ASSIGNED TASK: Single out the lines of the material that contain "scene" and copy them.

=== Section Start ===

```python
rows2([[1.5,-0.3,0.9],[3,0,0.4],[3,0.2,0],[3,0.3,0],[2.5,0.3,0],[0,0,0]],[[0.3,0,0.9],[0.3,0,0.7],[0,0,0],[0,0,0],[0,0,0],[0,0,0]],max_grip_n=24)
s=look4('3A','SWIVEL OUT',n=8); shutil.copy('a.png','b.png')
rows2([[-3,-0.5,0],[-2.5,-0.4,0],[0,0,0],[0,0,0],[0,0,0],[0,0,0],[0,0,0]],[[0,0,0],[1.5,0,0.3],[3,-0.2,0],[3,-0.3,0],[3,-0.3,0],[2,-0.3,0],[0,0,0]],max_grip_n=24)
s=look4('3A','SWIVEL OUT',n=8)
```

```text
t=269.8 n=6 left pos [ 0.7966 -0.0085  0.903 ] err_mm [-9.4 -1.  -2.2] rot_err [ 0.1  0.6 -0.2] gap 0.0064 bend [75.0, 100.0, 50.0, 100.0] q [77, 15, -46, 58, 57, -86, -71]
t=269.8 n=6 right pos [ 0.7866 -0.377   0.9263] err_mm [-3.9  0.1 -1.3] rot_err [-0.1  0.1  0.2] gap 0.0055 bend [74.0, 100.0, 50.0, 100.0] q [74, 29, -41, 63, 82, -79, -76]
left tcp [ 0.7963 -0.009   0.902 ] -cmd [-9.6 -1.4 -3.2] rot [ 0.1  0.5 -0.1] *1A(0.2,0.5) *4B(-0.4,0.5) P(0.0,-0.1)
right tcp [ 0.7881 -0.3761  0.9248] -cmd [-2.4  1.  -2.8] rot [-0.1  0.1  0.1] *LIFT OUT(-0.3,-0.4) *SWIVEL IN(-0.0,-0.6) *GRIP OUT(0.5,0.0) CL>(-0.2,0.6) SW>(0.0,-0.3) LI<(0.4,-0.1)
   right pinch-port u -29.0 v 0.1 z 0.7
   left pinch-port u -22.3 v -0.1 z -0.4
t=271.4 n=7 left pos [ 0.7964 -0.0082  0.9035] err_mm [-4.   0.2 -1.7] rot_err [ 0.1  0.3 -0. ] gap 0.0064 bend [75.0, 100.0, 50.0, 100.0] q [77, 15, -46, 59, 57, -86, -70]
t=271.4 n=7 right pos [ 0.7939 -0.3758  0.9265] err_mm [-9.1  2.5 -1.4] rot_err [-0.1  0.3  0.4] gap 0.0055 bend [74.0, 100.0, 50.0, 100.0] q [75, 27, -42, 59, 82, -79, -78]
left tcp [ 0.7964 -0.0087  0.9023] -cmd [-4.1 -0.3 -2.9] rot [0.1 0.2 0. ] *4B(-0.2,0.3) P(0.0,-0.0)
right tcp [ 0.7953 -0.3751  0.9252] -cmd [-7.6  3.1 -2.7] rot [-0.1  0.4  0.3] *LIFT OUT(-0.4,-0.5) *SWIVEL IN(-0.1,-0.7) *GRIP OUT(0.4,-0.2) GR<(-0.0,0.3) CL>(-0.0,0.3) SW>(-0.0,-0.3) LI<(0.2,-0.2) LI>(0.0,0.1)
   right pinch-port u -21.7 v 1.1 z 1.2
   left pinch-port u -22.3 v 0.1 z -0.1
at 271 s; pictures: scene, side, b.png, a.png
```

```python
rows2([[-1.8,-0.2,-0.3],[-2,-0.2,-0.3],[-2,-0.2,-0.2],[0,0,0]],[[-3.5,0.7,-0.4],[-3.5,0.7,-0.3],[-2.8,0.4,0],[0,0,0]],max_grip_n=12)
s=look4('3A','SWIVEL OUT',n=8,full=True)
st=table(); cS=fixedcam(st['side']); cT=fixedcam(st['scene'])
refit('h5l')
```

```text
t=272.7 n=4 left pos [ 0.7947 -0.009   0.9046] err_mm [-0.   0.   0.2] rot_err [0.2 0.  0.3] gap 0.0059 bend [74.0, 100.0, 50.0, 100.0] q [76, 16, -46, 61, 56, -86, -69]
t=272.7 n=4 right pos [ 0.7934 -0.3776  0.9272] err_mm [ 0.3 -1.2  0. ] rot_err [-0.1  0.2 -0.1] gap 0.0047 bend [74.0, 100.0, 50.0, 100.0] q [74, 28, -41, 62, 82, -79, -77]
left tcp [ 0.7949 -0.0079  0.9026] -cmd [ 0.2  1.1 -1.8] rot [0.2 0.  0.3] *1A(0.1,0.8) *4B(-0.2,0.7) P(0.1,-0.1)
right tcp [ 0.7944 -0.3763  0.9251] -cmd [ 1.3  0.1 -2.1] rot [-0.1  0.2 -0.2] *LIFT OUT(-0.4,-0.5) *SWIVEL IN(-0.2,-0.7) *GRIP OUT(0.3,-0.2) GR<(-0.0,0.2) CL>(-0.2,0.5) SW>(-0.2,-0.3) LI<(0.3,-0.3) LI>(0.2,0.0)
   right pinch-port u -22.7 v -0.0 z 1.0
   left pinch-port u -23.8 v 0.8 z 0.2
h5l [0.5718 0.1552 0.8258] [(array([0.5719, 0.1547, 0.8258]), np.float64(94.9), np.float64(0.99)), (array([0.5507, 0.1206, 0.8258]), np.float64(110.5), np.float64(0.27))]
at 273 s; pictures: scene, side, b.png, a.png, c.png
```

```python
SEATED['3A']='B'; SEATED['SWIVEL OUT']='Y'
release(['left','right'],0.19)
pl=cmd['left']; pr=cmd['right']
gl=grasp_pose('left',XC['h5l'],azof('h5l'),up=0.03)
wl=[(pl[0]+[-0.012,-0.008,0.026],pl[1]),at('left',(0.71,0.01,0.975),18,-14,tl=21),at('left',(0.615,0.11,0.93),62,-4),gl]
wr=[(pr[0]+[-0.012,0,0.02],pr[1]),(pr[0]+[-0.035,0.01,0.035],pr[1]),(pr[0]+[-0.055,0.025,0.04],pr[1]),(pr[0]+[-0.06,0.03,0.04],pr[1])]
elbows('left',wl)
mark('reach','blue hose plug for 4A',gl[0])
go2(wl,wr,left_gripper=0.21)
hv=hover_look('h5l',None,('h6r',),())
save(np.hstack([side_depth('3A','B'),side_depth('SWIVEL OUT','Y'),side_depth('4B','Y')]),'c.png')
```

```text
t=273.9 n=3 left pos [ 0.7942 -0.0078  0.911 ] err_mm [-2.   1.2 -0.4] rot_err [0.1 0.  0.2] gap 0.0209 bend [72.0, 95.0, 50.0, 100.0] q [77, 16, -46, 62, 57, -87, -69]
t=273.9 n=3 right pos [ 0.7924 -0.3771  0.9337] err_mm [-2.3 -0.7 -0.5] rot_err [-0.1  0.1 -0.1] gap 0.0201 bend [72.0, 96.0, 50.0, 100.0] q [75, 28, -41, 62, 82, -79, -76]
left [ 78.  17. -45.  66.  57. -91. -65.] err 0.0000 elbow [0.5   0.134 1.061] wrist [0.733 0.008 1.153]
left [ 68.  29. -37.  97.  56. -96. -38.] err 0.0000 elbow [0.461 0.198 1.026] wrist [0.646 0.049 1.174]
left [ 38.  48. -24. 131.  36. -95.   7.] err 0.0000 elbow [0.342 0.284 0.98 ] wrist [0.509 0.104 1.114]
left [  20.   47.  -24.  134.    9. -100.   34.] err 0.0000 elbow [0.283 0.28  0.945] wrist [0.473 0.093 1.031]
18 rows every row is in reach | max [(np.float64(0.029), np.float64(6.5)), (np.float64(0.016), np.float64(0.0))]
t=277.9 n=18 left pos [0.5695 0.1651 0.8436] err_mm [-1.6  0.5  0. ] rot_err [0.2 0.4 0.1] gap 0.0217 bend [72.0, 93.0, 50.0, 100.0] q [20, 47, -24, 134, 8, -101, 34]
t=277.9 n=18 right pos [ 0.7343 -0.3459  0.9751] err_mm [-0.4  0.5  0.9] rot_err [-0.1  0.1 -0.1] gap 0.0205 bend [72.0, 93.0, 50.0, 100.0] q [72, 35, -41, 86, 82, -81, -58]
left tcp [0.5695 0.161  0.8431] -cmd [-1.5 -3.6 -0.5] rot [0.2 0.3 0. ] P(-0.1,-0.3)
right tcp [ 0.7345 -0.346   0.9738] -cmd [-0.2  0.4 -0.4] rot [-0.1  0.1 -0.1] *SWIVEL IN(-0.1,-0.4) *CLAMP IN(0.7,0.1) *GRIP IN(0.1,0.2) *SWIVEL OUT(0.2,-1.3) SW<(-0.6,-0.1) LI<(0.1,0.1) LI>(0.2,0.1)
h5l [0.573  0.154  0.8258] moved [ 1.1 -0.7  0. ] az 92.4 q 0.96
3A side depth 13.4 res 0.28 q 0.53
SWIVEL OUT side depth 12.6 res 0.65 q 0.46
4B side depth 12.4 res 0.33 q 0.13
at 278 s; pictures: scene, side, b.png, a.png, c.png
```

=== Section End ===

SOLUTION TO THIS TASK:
at 271 s; pictures: scene, side, b.png, a.png
st=table(); cS=fixedcam(st['side']); cT=fixedcam(st['scene'])
at 273 s; pictures: scene, side, b.png, a.png, c.png
at 278 s; pictures: scene, side, b.png, a.png, c.png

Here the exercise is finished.